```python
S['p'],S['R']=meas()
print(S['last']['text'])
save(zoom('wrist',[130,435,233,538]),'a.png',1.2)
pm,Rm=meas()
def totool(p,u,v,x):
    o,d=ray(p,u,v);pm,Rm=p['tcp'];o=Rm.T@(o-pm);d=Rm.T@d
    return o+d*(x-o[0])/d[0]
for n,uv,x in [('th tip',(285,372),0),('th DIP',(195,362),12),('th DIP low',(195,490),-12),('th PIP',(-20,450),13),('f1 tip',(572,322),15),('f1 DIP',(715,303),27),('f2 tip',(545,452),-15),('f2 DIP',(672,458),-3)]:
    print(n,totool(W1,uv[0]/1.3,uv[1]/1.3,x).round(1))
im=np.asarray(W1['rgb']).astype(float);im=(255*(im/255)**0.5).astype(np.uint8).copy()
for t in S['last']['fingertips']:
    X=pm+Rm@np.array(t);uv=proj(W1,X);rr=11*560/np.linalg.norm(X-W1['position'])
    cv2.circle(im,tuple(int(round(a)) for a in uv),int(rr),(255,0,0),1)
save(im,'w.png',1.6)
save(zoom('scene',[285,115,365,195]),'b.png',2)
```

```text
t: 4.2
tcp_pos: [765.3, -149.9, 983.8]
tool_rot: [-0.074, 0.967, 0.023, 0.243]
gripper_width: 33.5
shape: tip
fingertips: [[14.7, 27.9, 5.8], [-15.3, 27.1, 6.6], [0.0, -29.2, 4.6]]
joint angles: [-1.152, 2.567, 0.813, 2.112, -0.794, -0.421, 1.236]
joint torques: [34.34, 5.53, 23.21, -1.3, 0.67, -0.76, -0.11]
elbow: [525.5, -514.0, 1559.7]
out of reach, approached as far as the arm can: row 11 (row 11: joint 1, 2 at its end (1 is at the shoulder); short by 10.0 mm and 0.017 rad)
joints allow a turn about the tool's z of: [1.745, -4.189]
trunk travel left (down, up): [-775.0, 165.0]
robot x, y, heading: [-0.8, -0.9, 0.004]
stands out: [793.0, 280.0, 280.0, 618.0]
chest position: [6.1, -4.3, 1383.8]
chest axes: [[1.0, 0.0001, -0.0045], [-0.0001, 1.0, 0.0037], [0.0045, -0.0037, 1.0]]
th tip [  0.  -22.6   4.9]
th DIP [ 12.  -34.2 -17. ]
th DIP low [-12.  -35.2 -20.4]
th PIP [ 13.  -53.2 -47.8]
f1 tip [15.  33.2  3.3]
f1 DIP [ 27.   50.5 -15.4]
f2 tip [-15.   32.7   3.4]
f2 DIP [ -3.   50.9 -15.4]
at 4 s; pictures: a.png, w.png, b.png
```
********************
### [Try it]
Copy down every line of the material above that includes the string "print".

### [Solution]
print(S['last']['text'])
    print(n,totool(W1,uv[0]/1.3,uv[1]/1.3,x).round(1))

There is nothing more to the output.